Позитивистское мышление требовало “научного” обоснования и гигиены и эстетики. Инструктивные книги обосновывали то, что было, кажется, и так ясно: “Недостаток солнечного света может способствовать появлению таких заболеваний, как малокровие, рахит у детей и пр… Грязные, запыленные стекла задерживают половину солнечных лучей”, “Портьеры не только защищают помещение от любопытных взглядов, но и служат хорошей тепловой и звуковой изоляцией”, “Цветы в комнате украшают жилище. Кроме того, они в течение дня активно поглощают углекислоту и выделяют много кислорода”.

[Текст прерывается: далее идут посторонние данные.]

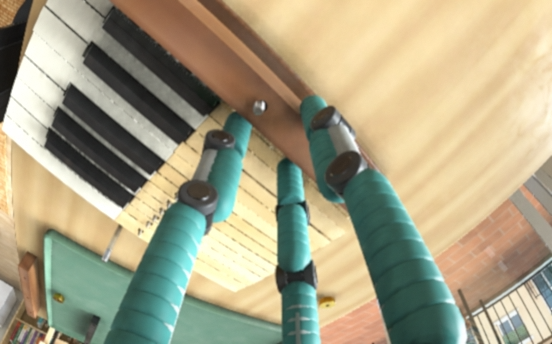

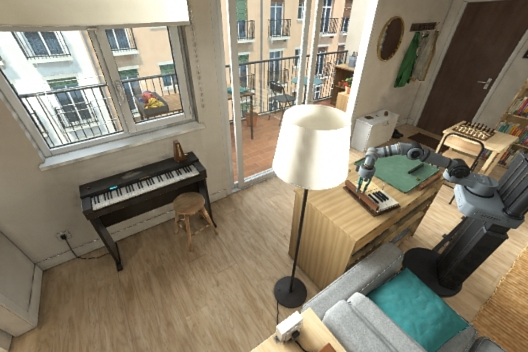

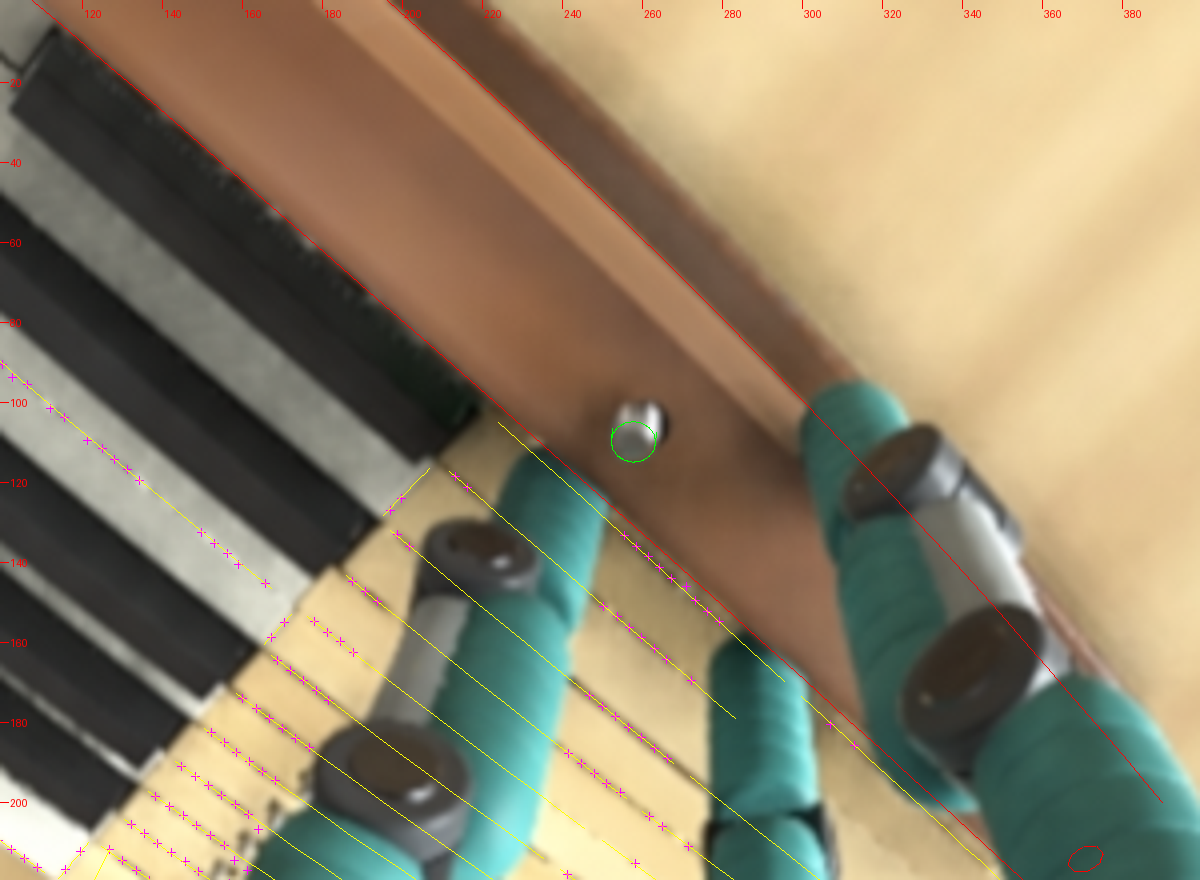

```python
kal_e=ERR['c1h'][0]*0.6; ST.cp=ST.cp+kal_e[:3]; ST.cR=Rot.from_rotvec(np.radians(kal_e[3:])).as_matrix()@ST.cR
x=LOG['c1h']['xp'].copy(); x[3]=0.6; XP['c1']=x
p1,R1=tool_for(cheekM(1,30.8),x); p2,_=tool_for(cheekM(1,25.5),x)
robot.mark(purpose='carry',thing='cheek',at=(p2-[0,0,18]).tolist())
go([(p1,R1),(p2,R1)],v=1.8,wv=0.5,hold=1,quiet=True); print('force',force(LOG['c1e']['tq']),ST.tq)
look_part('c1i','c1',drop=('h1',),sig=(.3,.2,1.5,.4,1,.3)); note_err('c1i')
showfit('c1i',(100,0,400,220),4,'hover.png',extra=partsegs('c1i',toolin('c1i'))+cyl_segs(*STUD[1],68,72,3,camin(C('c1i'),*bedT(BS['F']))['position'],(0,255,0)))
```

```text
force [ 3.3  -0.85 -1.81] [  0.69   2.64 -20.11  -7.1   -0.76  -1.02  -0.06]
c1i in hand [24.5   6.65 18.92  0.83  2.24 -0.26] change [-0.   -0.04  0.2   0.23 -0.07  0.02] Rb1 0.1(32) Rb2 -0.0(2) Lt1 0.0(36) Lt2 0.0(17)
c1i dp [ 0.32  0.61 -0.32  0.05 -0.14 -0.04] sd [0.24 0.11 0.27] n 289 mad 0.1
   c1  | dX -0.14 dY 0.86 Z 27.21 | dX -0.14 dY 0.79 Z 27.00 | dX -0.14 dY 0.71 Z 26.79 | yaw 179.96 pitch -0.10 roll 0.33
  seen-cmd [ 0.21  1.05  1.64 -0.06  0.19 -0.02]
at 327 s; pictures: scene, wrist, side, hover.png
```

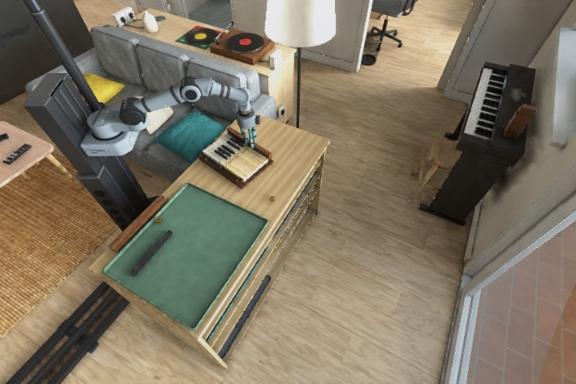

Понадобился брежневский застой, когда общественная безнадежность обратила человека к насущным личным нуждам – быт негласно, но необратимо реабилитировался. К тому же шестидесятники довели до пародии и обессмыслили атаки на мещан, объявив их источником всех социальных бед, в том числе фашизма и сталинизма. Обыватель, обставляющий квартиру, вписывался в цивилизованную норму, которой теперь можно было не стесняться. И, что очень важно, – не бояться. Не то чтобы люди переменились – разложилась власть. Разложилась она давно, уже в 30-е революционеры стали бюрократами и обросли привилегиями, но сейчас этого, по сути, не скрывали. В “холодной войне” победили не ракеты, а ручки “паркер”, зажигалки “ронсон”, джинсы “ли”, машины – не “жигули”, а “тойота”, а лучше “мерседес”, добротная мебель, просторная квартира, дача. Победила идея жизни, то есть идею победила жизнь.

На широчайшем уровне – от зажиточного колхозника до городского интеллигента и провинциального партбюрократа – предметами вожделения были хрусталь, большой ковер (или безворсовый “палас”), мебельный гарнитур югославского или румынского производства. На высоком столичном уровне появлялись вещи из Западной Европы и Штатов: электроника, кухонная техника. Невыездных по мере сил обслуживала Прибалтика: транзисторы, магнитофоны, а также подсвечники, вазы, пепельницы, вешалки – вообще мелкие бытовые предметы, обилие которых подтверждало полный отказ от аскетической модели дома. Среди элиты выше “фирменной” мебели ценилась антикварная, само наличие павловского инкрустированного столика было пропуском в высший круг. В таких домах на стенах висели живописные подлинники: русских академистов конца XIX века либо современных художников, которым уже было принято заказывать портреты членов семьи.

Человек на всех уровнях полюбил жить богато и нарядно – попросту полюбил жить! Как писал по сходному поводу Зощенко: “Получилось довольно красиво. Не безобразно, одним словом. Морда инстинктивно не отворачивается”.

За прошедшие годы переменилось многое: психика, эстетика, акустика, оптика. Как-то я шел в районе московских новостроек. Красная неоновая вывеска прочитывалась издалека: “Тигровый центр”. И только через полсотни метров сообразил, что все-таки “Торговый центр”. Другая пошла жизнь: в конце концов, почему бы и нет, отчего бы тиграм не иметь своего центра?

В свое время Галич пел: “Мы поехали за город, а за городом дожди, а за городом заборы, за заборами вожди”. Сейчас заборов стало еще больше, вокруг той же Москвы, но это уже иное.

Дома под Москвой, Питером, Екатеринбургом, Нижним – особое российское явление: гибрид старой русской усадьбы с американским пригородом. Ведь это не уединенная бунинская Орловщина, а каких-нибудь полчаса-час от центра. Стилистический ориентир – начало XX века, но психология обитателей иная. Они жмутся друг к другу, потому что своя собственная надежная охрана по карману очень немногим, и они собираются вместе, неуютно ставя дома тесным рядком: сообща обороняться. Миллионерская коммуналка. Дачные поселки обнесены крепостными стенами, у ворот шлагбаумы, псы, автоматчики. Красивая жизнь куплена, но за нее страшно. Не помещичьи усадьбы, а феодальные замки среди крестьянских полей. Там, за заборами, воссоздается жизнь, о которой надолго забыли, но Бунин все-таки писал о той собаке, которая лежит у камина, а не рвется у шлагбаума с поводка.